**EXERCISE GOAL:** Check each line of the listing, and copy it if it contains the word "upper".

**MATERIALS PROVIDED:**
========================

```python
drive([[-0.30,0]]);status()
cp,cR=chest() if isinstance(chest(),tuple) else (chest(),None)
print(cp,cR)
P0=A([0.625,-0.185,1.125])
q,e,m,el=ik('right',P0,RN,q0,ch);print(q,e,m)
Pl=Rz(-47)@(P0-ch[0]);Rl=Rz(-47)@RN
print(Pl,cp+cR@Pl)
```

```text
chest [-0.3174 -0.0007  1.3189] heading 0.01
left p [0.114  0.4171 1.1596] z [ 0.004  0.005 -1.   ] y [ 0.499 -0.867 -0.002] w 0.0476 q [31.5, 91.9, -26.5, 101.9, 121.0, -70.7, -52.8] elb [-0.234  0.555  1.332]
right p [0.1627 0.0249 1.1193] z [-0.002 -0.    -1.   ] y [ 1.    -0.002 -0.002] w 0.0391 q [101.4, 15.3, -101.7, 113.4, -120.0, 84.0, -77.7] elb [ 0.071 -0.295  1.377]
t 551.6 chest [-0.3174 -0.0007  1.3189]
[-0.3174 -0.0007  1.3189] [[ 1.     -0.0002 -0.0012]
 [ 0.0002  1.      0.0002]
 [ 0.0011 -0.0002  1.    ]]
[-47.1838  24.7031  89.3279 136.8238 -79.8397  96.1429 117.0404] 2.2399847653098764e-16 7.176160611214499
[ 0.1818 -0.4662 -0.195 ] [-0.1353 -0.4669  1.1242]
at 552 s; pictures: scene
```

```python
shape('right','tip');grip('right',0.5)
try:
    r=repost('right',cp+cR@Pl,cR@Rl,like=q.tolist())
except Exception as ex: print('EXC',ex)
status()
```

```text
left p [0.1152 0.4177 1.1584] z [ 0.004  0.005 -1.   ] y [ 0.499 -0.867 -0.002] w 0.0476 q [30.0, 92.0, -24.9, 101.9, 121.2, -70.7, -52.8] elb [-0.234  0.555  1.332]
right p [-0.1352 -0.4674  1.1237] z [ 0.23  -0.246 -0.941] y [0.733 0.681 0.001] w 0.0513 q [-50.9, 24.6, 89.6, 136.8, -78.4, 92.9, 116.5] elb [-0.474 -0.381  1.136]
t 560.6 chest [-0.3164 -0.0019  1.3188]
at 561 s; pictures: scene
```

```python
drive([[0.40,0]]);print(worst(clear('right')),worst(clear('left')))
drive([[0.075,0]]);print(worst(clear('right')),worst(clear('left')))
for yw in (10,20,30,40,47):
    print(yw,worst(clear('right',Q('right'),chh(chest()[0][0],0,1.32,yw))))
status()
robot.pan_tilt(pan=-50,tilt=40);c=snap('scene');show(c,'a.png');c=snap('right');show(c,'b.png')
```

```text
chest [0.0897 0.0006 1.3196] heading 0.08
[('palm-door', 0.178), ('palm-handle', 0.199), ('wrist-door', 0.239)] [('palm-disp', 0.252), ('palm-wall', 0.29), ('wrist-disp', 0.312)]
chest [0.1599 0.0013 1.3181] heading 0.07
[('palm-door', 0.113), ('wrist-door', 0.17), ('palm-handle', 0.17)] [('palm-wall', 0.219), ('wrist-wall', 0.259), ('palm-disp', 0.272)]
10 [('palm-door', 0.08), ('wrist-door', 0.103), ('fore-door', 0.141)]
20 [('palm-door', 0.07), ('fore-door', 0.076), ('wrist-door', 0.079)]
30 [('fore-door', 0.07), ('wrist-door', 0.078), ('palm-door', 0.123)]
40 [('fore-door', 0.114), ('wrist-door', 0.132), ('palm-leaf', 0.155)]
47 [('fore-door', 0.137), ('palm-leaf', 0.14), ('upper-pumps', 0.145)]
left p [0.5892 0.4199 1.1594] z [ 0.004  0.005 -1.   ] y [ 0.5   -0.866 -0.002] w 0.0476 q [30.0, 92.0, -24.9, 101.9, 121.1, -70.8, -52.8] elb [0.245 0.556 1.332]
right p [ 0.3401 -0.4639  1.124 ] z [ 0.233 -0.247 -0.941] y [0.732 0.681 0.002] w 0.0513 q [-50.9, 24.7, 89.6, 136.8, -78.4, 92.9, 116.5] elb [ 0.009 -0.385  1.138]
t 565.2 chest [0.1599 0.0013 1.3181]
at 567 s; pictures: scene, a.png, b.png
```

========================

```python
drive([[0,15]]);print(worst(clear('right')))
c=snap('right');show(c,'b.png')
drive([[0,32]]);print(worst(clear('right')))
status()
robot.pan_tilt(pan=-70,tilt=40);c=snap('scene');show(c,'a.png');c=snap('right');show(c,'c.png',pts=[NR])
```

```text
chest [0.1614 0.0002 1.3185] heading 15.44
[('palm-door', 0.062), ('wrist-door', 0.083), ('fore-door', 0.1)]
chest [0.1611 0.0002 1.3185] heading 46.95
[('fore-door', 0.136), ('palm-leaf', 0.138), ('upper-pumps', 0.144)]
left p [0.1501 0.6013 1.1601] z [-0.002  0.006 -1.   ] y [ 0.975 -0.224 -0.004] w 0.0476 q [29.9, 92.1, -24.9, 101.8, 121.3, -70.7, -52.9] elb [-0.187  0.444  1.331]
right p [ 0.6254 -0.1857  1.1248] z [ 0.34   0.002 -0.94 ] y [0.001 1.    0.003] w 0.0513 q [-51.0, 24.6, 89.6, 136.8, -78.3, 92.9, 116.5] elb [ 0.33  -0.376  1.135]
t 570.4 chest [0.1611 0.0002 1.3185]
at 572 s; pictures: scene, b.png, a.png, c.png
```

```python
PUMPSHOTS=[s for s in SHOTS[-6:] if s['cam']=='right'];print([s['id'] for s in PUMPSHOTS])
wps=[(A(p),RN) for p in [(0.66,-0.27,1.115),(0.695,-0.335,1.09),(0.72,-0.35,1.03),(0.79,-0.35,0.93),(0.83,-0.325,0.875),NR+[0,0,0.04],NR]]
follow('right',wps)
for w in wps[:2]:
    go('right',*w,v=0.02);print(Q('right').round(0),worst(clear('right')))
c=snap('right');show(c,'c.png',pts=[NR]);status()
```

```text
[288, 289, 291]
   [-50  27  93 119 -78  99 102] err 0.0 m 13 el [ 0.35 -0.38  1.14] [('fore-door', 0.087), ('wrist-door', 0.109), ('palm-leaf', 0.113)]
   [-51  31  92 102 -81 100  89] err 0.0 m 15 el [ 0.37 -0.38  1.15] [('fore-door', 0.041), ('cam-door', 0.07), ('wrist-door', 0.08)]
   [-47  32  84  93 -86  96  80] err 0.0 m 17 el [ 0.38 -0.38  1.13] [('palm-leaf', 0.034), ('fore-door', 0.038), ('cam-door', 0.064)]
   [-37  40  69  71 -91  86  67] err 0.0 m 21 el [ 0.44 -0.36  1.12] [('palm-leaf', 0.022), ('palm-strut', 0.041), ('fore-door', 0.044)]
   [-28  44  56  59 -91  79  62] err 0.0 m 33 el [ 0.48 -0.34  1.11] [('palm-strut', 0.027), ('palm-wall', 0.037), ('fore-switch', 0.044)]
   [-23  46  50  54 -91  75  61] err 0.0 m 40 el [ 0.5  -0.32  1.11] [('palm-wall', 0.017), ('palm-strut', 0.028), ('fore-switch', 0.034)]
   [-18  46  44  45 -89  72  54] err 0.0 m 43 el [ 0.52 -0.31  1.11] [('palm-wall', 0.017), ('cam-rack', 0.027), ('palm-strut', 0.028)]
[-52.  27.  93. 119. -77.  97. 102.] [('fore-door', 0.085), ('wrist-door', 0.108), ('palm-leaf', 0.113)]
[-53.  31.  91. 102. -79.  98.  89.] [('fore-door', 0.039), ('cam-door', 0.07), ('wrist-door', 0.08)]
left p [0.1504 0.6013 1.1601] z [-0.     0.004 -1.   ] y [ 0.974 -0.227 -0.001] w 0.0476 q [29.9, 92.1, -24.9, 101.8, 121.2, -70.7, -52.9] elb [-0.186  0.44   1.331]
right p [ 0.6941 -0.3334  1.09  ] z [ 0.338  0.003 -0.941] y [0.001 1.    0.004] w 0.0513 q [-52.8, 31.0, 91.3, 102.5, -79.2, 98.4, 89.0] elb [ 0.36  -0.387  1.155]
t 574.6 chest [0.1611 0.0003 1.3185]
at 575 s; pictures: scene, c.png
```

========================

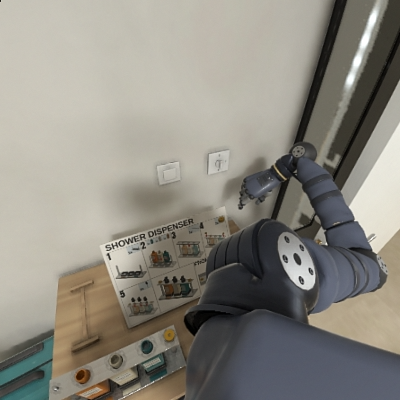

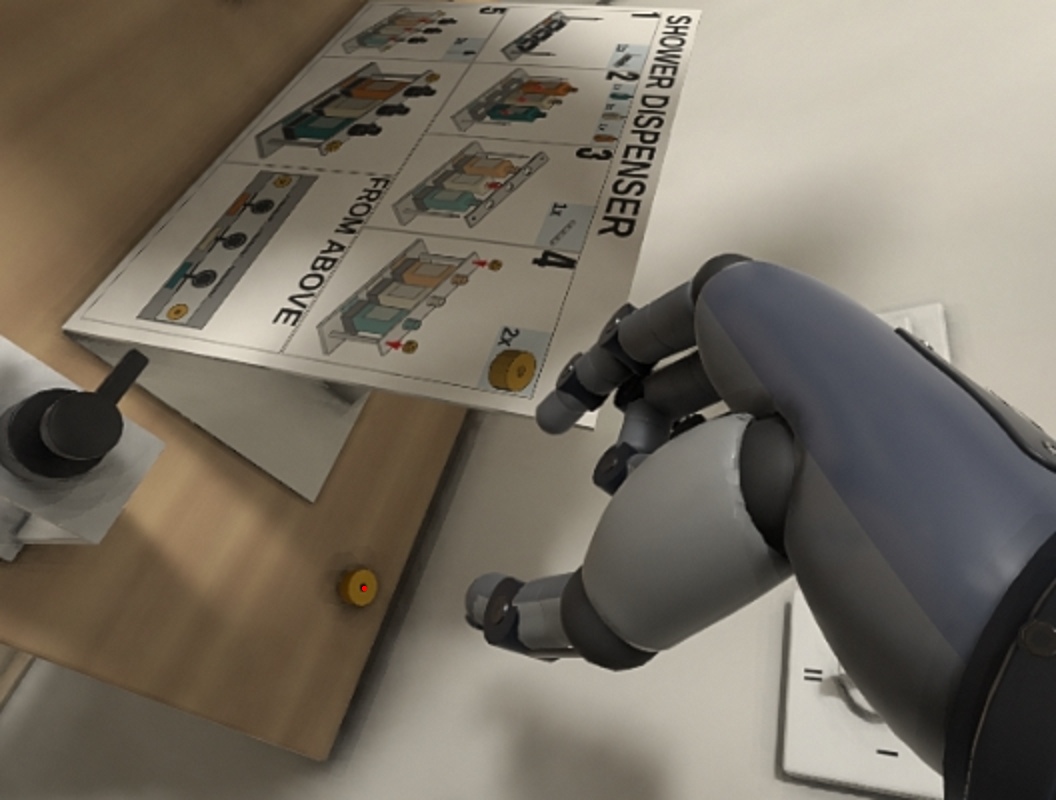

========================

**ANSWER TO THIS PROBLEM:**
47 [('fore-door', 0.137), ('palm-leaf', 0.14), ('upper-pumps', 0.145)]
[('fore-door', 0.136), ('palm-leaf', 0.138), ('upper-pumps', 0.144)]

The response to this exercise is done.